The house that’s most prominent in my memories is the “yellow house,” the big, old Victorian I’ve written about here for a long time. It was the house where I will forever picture my children as I most remember them.

Last week, I handed the keys to the yellow house over to a young couple. They lived in the next town over and said they always admired my house. They walked through the first week it was on the market, and offered the asking price.

It has been a long road to get there. Although I didn’t notice it (in the way I suppose we don’t notice our own faces getting older), the farmer recognized that the house needed a complete facelift. I think we had worn it out.

He spent several long years on a scaffold, scraping and painting the exterior. There were weeks he was so high up there I just stopped craning my head to look. My nervous nagging didn’t help matters.

Last year, he finally moved inside to finish up. Neighbors say they would watch the progress, but as with most people so close to the work, I didn’t see it.

Until, of course, it was complete.
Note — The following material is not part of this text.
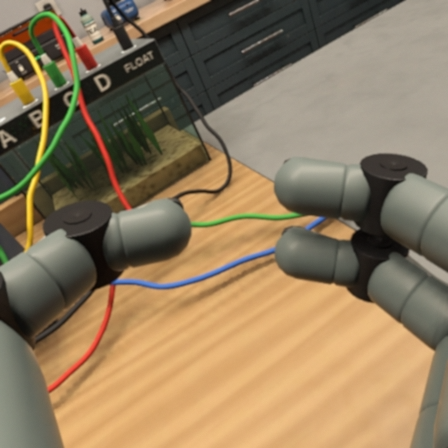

The before and after photos are worthy of a magazine spread or TV show.

By then, we’d vacated the house, mostly to make it easier for floors to be replaced and carpets to be installed. By the time the “For Sale” sign was up, I’d already been in our new, smaller place for several months. The last thing to move was the porch swing, which now hangs here at the new place.

The morning of the closing, I took a bouquet of flowers over, to welcome the new owners. I walked into every room, remembering good times and bad – but mostly good. I could conjure the sound of my son running up the front porch steps after school, or the giggles of my daughter watching “SpongeBob” in the family room while I cooked dinner. I have 15 years’ worth of those memories.

The yellow house belongs to a nice young couple now, and they will make it their own. But the house held so much of us for so long, I wonder if the new occupants can still hear us in there, running, laughing and living.